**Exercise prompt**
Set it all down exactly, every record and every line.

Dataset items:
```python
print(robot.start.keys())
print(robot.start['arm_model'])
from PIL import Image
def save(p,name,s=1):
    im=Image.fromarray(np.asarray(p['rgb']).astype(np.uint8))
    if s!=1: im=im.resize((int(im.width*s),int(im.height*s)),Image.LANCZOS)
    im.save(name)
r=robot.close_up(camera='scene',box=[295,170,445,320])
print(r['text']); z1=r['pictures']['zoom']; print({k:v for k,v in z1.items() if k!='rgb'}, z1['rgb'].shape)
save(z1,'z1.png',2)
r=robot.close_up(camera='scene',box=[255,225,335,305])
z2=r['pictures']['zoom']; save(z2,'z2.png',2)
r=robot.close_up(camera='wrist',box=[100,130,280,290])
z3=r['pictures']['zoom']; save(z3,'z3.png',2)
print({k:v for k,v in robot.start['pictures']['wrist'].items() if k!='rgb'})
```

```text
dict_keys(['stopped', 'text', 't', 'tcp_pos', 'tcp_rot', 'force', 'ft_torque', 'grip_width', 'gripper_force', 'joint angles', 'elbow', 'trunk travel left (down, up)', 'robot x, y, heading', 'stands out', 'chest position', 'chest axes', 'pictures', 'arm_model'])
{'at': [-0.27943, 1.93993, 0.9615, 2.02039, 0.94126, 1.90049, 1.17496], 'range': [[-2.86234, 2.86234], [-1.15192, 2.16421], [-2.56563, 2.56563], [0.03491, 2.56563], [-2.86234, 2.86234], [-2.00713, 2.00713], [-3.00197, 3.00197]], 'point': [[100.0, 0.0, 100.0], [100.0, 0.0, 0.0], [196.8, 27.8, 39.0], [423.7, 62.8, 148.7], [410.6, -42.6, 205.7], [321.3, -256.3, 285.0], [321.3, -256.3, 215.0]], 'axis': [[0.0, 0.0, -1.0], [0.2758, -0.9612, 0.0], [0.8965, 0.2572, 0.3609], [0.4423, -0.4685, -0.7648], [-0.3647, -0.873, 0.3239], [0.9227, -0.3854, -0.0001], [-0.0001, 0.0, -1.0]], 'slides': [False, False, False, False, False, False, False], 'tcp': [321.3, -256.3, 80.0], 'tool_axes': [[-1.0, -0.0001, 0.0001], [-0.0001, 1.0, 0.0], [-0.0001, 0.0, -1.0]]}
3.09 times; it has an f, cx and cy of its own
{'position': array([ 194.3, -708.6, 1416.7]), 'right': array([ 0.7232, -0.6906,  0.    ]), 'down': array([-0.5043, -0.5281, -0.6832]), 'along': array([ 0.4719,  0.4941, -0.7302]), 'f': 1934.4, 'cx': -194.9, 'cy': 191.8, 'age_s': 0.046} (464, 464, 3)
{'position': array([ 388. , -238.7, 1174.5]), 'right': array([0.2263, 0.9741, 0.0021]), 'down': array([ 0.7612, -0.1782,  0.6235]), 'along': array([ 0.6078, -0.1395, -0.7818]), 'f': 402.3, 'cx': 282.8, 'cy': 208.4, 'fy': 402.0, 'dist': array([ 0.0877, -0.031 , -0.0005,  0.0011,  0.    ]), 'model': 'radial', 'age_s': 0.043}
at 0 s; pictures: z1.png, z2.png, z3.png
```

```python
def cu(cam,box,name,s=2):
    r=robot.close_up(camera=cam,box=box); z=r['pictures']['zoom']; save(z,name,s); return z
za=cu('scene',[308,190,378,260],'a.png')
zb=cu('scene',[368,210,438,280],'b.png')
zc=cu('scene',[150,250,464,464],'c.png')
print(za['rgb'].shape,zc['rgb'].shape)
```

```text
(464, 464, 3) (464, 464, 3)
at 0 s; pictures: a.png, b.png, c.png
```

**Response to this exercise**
```python
print(robot.start.keys())
print(robot.start['arm_model'])
from PIL import Image
def save(p,name,s=1):
    im=Image.fromarray(np.asarray(p['rgb']).astype(np.uint8))
    if s!=1: im=im.resize((int(im.width*s),int(im.height*s)),Image.LANCZOS)
    im.save(name)
r=robot.close_up(camera='scene',box=[295,170,445,320])
print(r['text']); z1=r['pictures']['zoom']; print({k:v for k,v in z1.items() if k!='rgb'}, z1['rgb'].shape)
save(z1,'z1.png',2)
r=robot.close_up(camera='scene',box=[255,225,335,305])
z2=r['pictures']['zoom']; save(z2,'z2.png',2)
r=robot.close_up(camera='wrist',box=[100,130,280,290])
z3=r['pictures']['zoom']; save(z3,'z3.png',2)
print({k:v for k,v in robot.start['pictures']['wrist'].items() if k!='rgb'})
```

```text
dict_keys(['stopped', 'text', 't', 'tcp_pos', 'tcp_rot', 'force', 'ft_torque', 'grip_width', 'gripper_force', 'joint angles', 'elbow', 'trunk travel left (down, up)', 'robot x, y, heading', 'stands out', 'chest position', 'chest axes', 'pictures', 'arm_model'])
{'at': [-0.27943, 1.93993, 0.9615, 2.02039, 0.94126, 1.90049, 1.17496], 'range': [[-2.86234, 2.86234], [-1.15192, 2.16421], [-2.56563, 2.56563], [0.03491, 2.56563], [-2.86234, 2.86234], [-2.00713, 2.00713], [-3.00197, 3.00197]], 'point': [[100.0, 0.0, 100.0], [100.0, 0.0, 0.0], [196.8, 27.8, 39.0], [423.7, 62.8, 148.7], [410.6, -42.6, 205.7], [321.3, -256.3, 285.0], [321.3, -256.3, 215.0]], 'axis': [[0.0, 0.0, -1.0], [0.2758, -0.9612, 0.0], [0.8965, 0.2572, 0.3609], [0.4423, -0.4685, -0.7648], [-0.3647, -0.873, 0.3239], [0.9227, -0.3854, -0.0001], [-0.0001, 0.0, -1.0]], 'slides': [False, False, False, False, False, False, False], 'tcp': [321.3, -256.3, 80.0], 'tool_axes': [[-1.0, -0.0001, 0.0001], [-0.0001, 1.0, 0.0], [-0.0001, 0.0, -1.0]]}
3.09 times; it has an f, cx and cy of its own
{'position': array([ 194.3, -708.6, 1416.7]), 'right': array([ 0.7232, -0.6906,  0.    ]), 'down': array([-0.5043, -0.5281, -0.6832]), 'along': array([ 0.4719,  0.4941, -0.7302]), 'f': 1934.4, 'cx': -194.9, 'cy': 191.8, 'age_s': 0.046} (464, 464, 3)
{'position': array([ 388. , -238.7, 1174.5]), 'right': array([0.2263, 0.9741, 0.0021]), 'down': array([ 0.7612, -0.1782,  0.6235]), 'along': array([ 0.6078, -0.1395, -0.7818]), 'f': 402.3, 'cx': 282.8, 'cy': 208.4, 'fy': 402.0, 'dist': array([ 0.0877, -0.031 , -0.0005,  0.0011,  0.    ]), 'model': 'radial', 'age_s': 0.043}
at 0 s; pictures: z1.png, z2.png, z3.png
```

```python
def cu(cam,box,name,s=2):
    r=robot.close_up(camera=cam,box=box); z=r['pictures']['zoom']; save(z,name,s); return z
za=cu('scene',[308,190,378,260],'a.png')
zb=cu('scene',[368,210,438,280],'b.png')
zc=cu('scene',[150,250,464,464],'c.png')
print(za['rgb'].shape,zc['rgb'].shape)
```

```text
(464, 464, 3) (464, 464, 3)
at 0 s; pictures: a.png, b.png, c.png
```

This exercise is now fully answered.